I will PM anyone who wants - or you can PM me - with the recs for experts, and also with the name of our amazing barrister. She loves it when I give people free advice from what I've learned from her, too - she used to head a charity for kids excluded for SEN so she is driven by real passion for what she does. She's ranked Tier 1 in the Legal 500, which is a very big deal in legal terms, and OFSTED instruct her in very tricky cases, yet she charges hugely less than a local provincial SEN solicitor.

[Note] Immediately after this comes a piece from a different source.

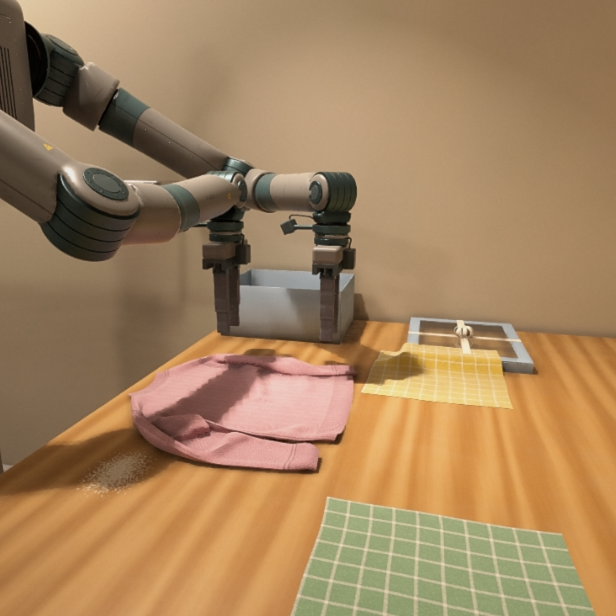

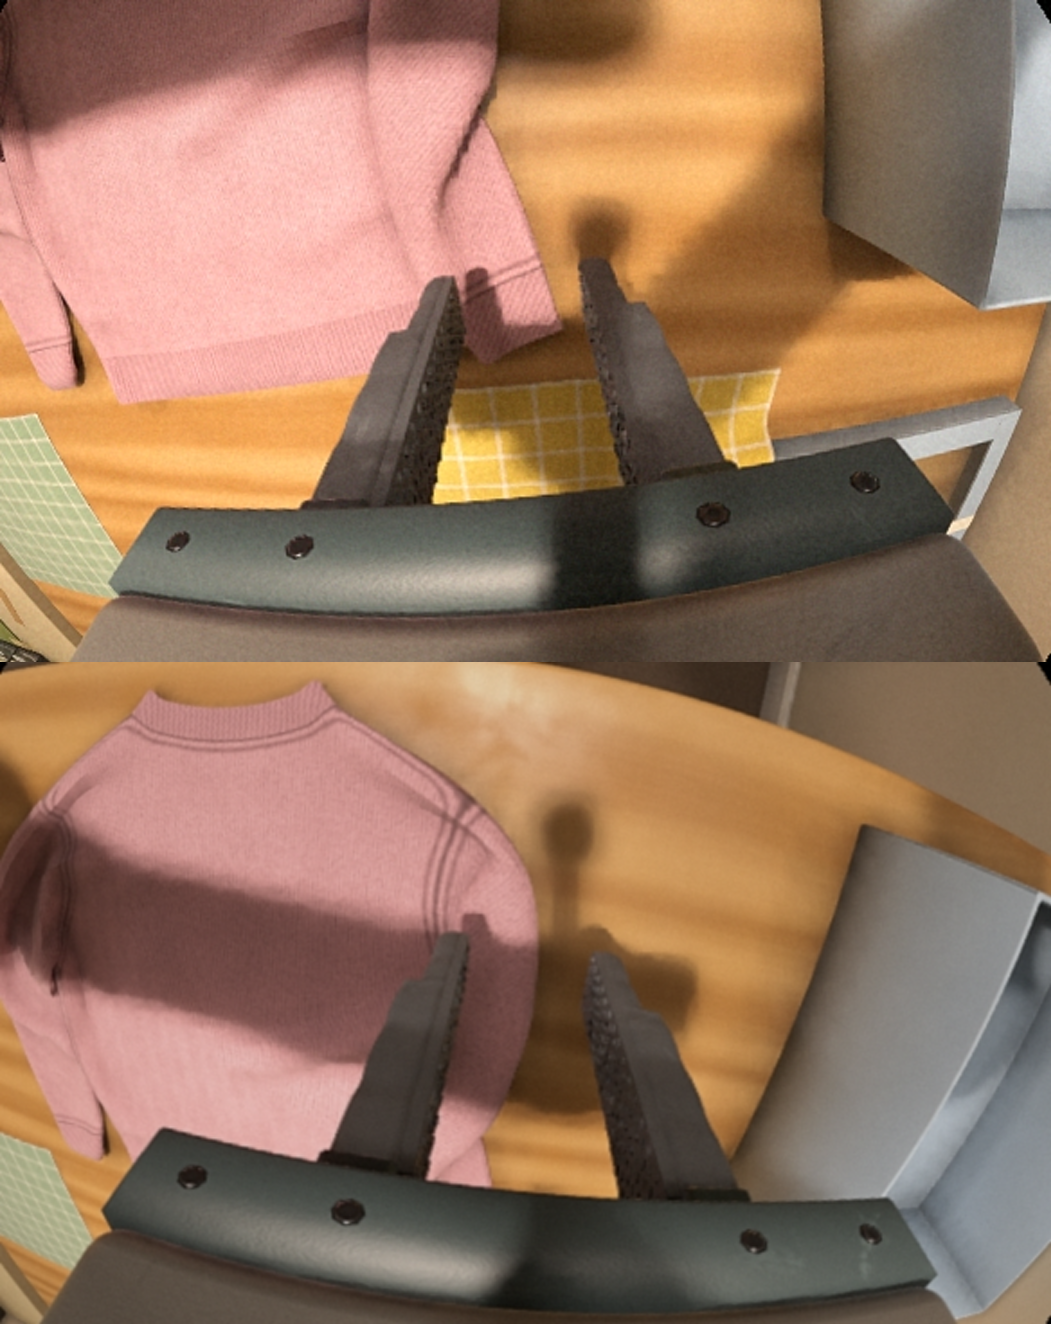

Finally, the LA can be allies. They have no money - that's why they are so hardball at Tribunals - but they care, in my experience. I love our LA despite going to Tribunals against them and dealing with shenanigans. That relationship is valuable because I can trust them if a school fails to comply with the EHCP. When a school messed one of mine around, the LA contacted the Inclusion Team for me and so pressure was applied by them, me and Inclusion - the school started co-operating. They are just doing what they have to, because the government underfund them so badly that if every kid got what they needed, the LAs would all go bankrupt. So don't take it personally - but also, don't forget that your child has you as their sole advocate. You are the only person who can ensure they have a chance to thrive in adult life, instead of being a recluse, or abused. Never feel bad for fighting for them - that's our job description, and if you are patient, polite and reasonable with the LA and clear that you will never stop advocating for your child, believe me, they respect you for it. More than one has told me that the kids they really fear for are the ones whose parents don't care. You need to be what a doctor friend of mine calls 'a velvet bulldozer'.
Happy to help anyone at all who PMs me. I have lost count of the number of people I have PM'd on here in the last decade to see help and support myself - there s a quiet Freemasonry of parents of SEN kids. I was helped by those who have been through this and that's how I found out what to do next, and I would always welcome paying forward the huge support and help that I have been given. My inbox is always there to anyone who would like a steer.